Adequate CDC funding moving forward is key to maintaining those investments, she said.
For example, states anticipate losing more than 1,000 epidemiology staff with the end of COVID-19 funding, according to an October report from the Council of State and Territorial Epidemiologists. The loss would leave the U.S. “unprepared to respond to looming threats, including H5N1,” the report said.
“The public health system is at an inflection point,” Gracia said. “We’re at risk of returning to a bust phase.”
Most of CDC’s funding — upward of 80% — is distributed to state and local public health agencies. So any cut to CDC’s budget will have an immediate trickle-down impact on the country’s thousands of health departments, said Adriane Casalotti, MPH, MSW, chief of government and public affairs at the National Association of County and City Health Officials.
Casalotti said local health departments are “in a really tight spot.”
“Resources during the emergency phase of COVID-19 are either gone or expiring very soon, and Congress has not yet shown an appetite to really address that fiscal cliff,” she told The Nation’s Health.

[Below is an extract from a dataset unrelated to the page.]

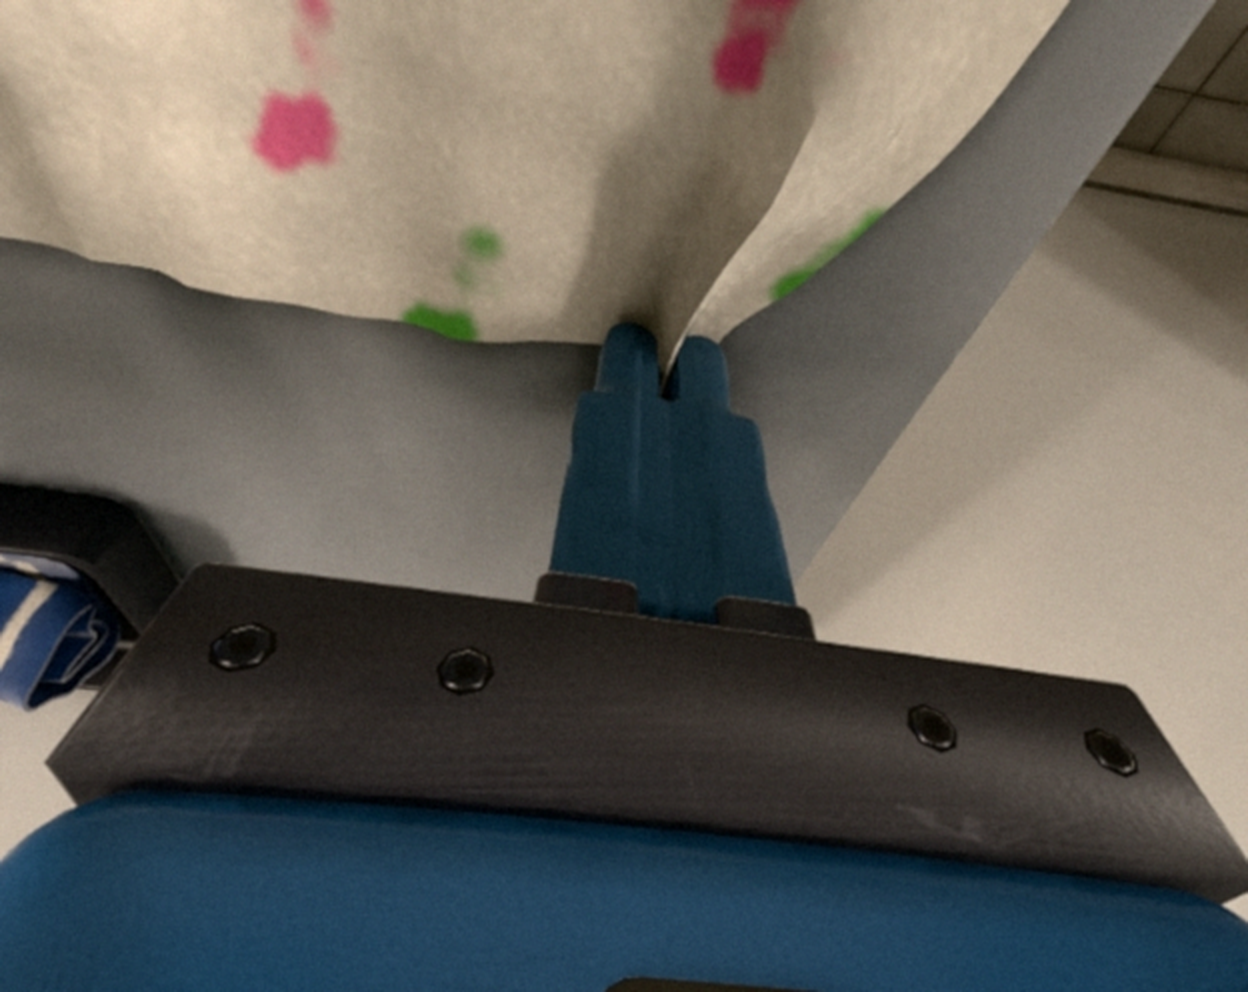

In addition to the difficulty of securing more funding, it could also get harder to hold on to it.
Casalotti noted that in recent years, Congress passed bills to rescind hundreds of millions in COVID-19 emergency funds that would have otherwise gone to support local public health. For instance, federal funds for hiring more disease intervention specialists and providing uninsured adults with COVID-19 vaccines were both rolled back.

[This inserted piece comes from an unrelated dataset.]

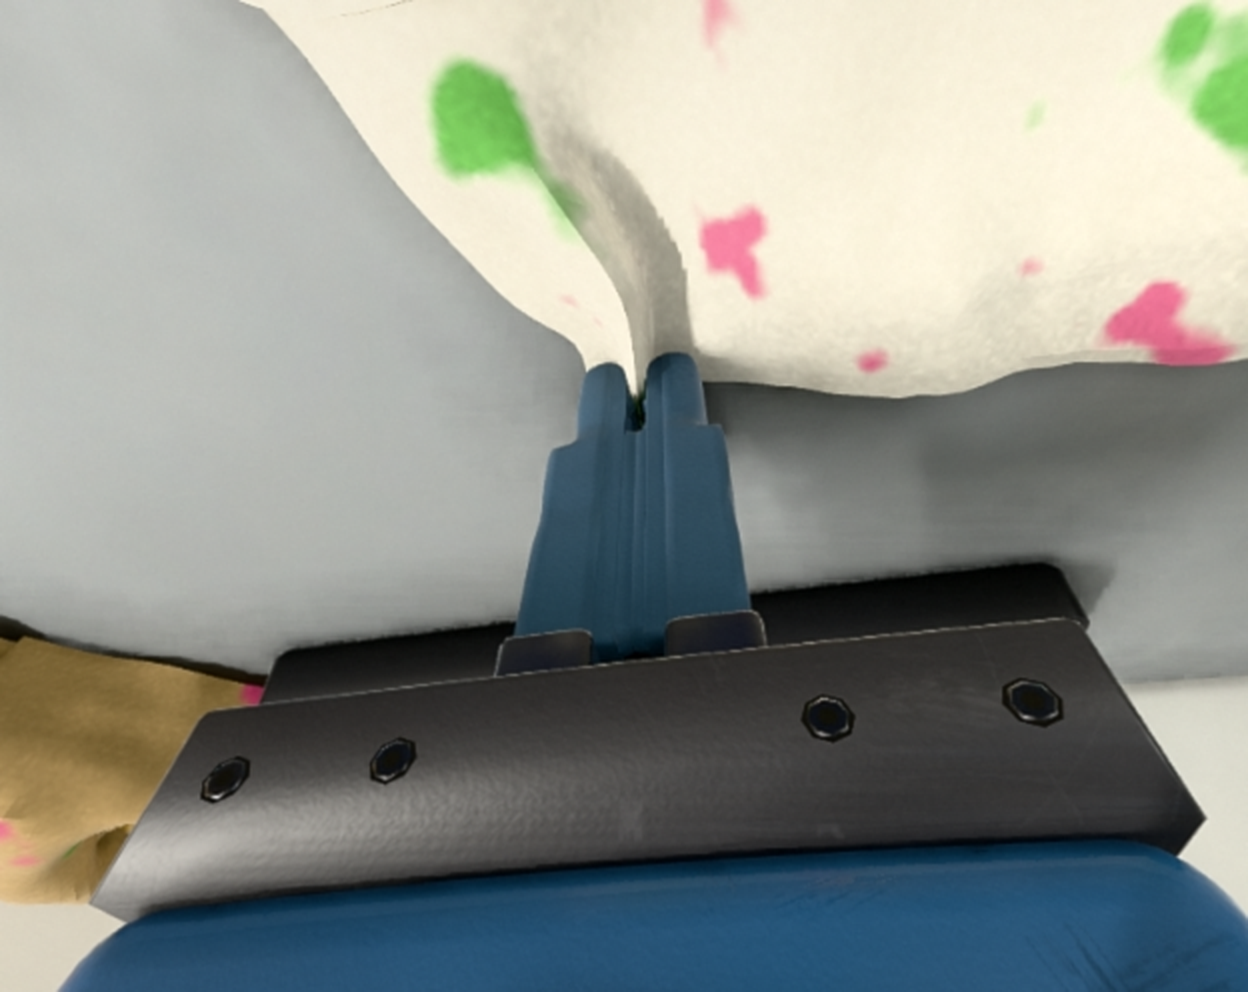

“I think part of this is a misunderstanding that even though the emergency phase is over, the work does not disappear,” Casalotti said.
Public health advocates told The Nation’s Health that they are also concerned about impoundment, which is when federal officials block authorized funds from being spent. The legality of such action is highly questionable, according to experts, as the U.S. Constitution specifically gives Congress the so-called power of the purse.
But both President Trump and his nominee to lead the White House Office of Management and Budget, Russell Vought, have publicly supported presidential impoundment powers.
“It’s something we’re concerned about and that we’re keeping a close eye on,” Gascho at the Coalition for Health Funding told The Nation’s Health.
Brian Castrucci, DrPH, president and CEO of the de Beaumont Foundation, a public health philanthropy, noted that funding challenges will also collide with major workforce shifts. The foundation’s Public Health Workforce Interests and Needs Survey, or PH WINS, previously found that governmental public health was on track to lose up to 100,000 staff by this year.
Castrucci said 2025 will be a revealing test of Congress’ support for public health.
“If we see policies that truly align with improving health for all Americans, I’m all in,” Castrucci told The Nation’s Health. “But so far, it’s all about cutting and downsizing and divesting in public health. That’s dangerous.”